En aquel preciso instante tres internos se pusieron de pie tirando al suelo las sillas de plástico. Eran de clanes rivales al de Michele, fuera se hubieran matado sin muchos miramientos, pero allí dentro tenían que convivir por fuerza, y el hecho de que un gitano se permitiese poner las manos sobre alguien como Impasible era algo absolutamente intolerable para cualquiera.
Michele seguía sin mirarlo siquiera. Para él Olban nunca había existido y seguía sin existir. Los otros internos eran de distinta opinión, así que lo agarraron golpeándolo con fuerza contra la pared, inmovilizado como un Cristo en la cruz mientras seguía insultando.
—¿Qué te ha pasado, Michele Impasible? ¿Te han convertido en un buen gamuza? —gritó Olban lleno de rabia.
Michele sintió un escalofrío por la espalda.
Muchos años atrás, a los internos que trabajaban se les entregaban unos pantalones marrones que parecían de piel de gamuza. Desde entonces en el código del talego «gamuza» designaba el concepto de presidiario, pero en el sentido más peyorativo posible. Un insulto gravísimo. Al igual que lo era tildar a un policía penitenciario de «gamuza»: significaba que estaba de parte de los internos.
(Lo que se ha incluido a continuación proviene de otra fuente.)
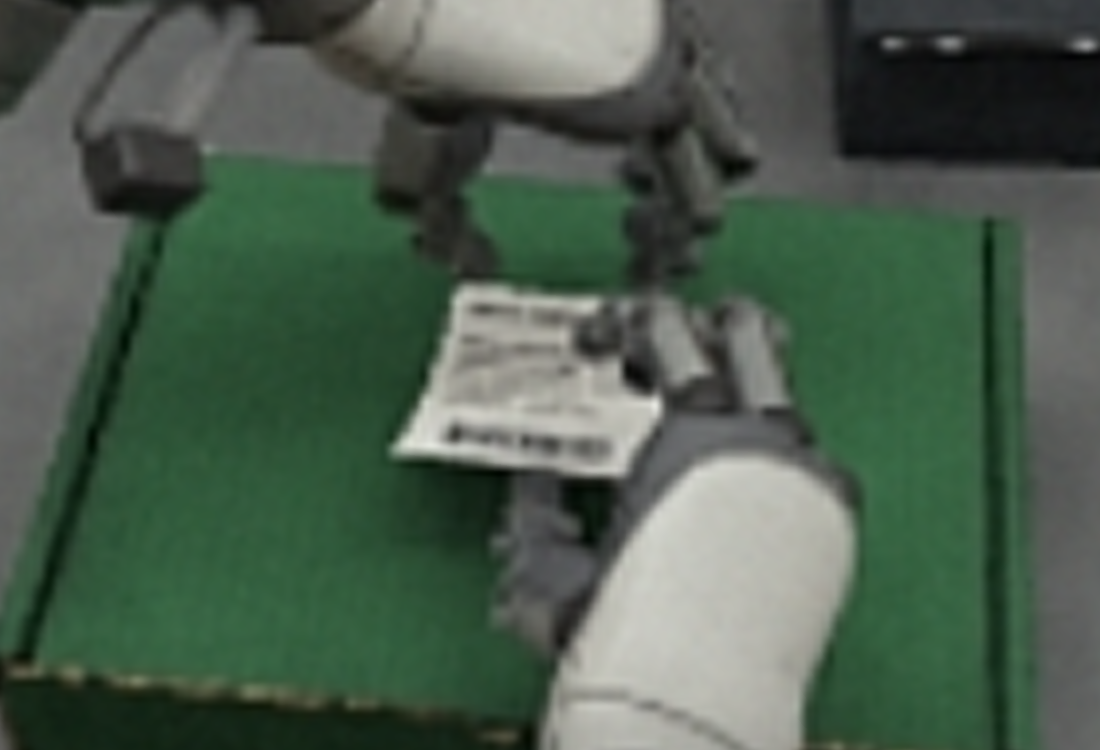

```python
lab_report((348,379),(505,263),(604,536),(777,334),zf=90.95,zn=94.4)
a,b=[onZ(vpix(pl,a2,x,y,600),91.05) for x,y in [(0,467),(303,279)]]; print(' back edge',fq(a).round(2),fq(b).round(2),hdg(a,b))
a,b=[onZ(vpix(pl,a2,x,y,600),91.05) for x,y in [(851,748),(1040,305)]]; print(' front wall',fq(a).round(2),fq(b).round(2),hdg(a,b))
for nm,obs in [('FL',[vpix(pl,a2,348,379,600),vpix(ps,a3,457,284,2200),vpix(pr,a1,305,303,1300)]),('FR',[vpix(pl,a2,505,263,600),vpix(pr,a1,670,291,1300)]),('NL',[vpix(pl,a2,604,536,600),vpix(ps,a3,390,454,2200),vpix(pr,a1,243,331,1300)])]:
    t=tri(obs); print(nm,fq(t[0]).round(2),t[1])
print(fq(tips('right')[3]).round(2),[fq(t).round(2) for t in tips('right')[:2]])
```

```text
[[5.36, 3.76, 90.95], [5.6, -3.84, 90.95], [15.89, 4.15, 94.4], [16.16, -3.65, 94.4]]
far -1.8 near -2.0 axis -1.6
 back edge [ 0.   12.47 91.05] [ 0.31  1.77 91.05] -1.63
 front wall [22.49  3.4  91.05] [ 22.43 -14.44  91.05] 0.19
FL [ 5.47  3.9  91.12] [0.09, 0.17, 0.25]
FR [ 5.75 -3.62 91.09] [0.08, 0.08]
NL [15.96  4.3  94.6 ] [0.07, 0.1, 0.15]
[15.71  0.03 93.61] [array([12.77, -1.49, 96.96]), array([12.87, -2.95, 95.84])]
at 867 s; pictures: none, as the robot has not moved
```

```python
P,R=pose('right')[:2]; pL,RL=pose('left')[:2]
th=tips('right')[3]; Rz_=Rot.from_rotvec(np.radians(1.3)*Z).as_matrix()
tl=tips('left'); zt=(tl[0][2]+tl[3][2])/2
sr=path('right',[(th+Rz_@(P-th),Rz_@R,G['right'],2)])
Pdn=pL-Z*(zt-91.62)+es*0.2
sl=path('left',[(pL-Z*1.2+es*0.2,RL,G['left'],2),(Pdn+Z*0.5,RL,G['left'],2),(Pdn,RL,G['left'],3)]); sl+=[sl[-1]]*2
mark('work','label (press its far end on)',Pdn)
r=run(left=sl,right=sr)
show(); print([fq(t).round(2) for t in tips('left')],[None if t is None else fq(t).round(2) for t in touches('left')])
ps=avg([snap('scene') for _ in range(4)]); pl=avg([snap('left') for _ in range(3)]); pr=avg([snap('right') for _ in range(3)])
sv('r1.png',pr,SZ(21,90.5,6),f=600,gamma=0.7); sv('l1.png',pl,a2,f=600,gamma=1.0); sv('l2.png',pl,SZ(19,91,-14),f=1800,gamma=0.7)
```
Michele se acercó con absoluta calma al gitano que seguía forcejeando. Le hizo una caricia en la cara acompañada de una amigable cachetada en la mejilla y luego le agarró por el cuello. Con el pulgar y el índice empezó a comprimirle la carótida. Los gritos se ahogaron en dolor. Michele fue apretando cada vez más para hacerlo callar. Se acercó a su oreja para susurrarle dulces palabritas.
—Si este revienta y alguien se va de la lengua con los guardias y a ti te cae la perpetua, a mí me importa un pijo. Pero si a todos nosotros nos acusan de connivencia nos trasladan a tomar por culo. Y a mí terminar en los Alpes friulanos o perdido en Cerdeña porque tú quieras hacerte el chulo como que no me va. Este lugar de mierda es mi casa y aquí quiero quedarme. ¿Me has comprendido? Si me has comprendido di que sí con tu cabecita de gilipollas.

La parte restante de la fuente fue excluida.